Quick comparison
Shortlist first, details second. Always double-check current pricing and plan limits on the vendor site.
| Tool | Best for | Setup time | Pricing | Why it’s here | Watch-out |
|---|---|---|---|---|---|
| Toggl Top pick | Trust-first remote teams | 30–60 min | Free + paid | Easy rollout to contractors | Requires simple project taxonomy |
| Hubstaff | Accountability-focused teams | Half day | Paid | More control + monitoring options | Culture fit can be tricky |
| Clockify | Basic tracking on a budget | 30–60 min | Free + paid | Good baseline feature set | Reporting can be less polished |
How we picked
- Optimized for agency workflows: delivery visibility, client collaboration, and handoffs.

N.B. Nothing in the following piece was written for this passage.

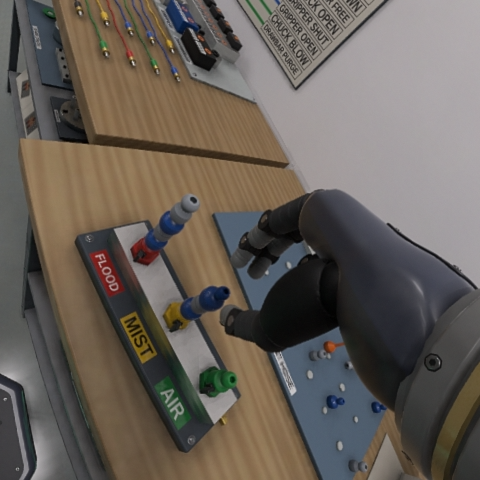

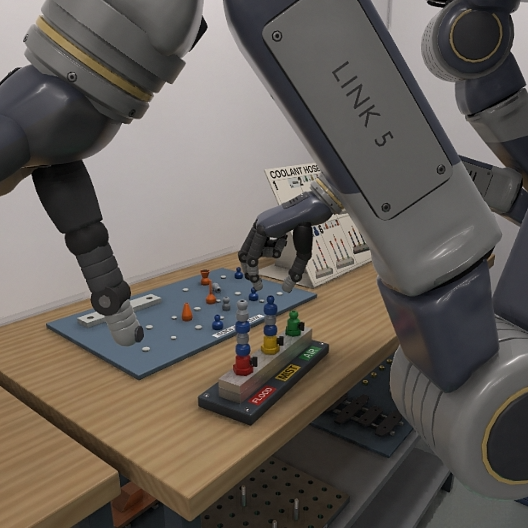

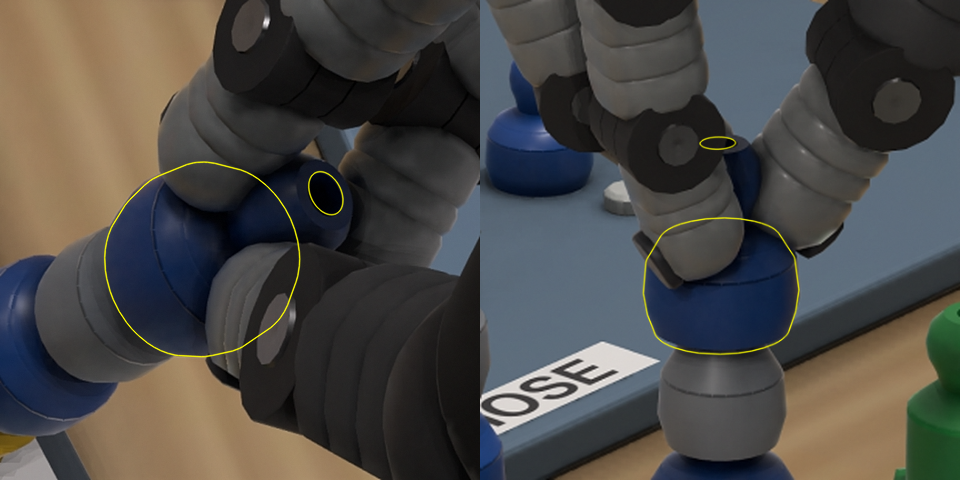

- Prioritized low-friction setup and sane permissions (so you actually adopt it).
- Checked reporting and “share with clients” realism (not just feature checkboxes).
- Included a clear watch-out for each option to avoid bad fits.
We refresh guides when pricing/features shift. Always verify current terms on the vendor site.
Toggl
Best for: remote agencies with contractors
Toggl wins when you want tracking to be lightweight and consistent — not a debate.
- Good for distributed teams and freelancers.
- Simple timers and decent reporting.
- Use weekly review to keep data clean.
Hubstaff
Best for: remote teams that need tighter control
Hubstaff is a fit when you have contractual reasons for stricter oversight.
- Better if you need more accountability tooling.
- More operational features, more complexity.
- Be explicit about what you track and why.
Bottom line
Start with the Top pick if it matches your workflow. Then sanity-check the watch-outs (permissions, reporting, plan limits) before you commit.
FAQ
What’s the best approach for remote time tracking?
Default to trust + simplicity. Add stricter controls only where contracts or quality require it.
How do I avoid messy tracking data?
Use fewer projects, enforce weekly cleanup, and report by client/month to catch issues early.
Should I track by task or by client?
Client-first is usually easiest for billing; tasks can help internally but adds friction.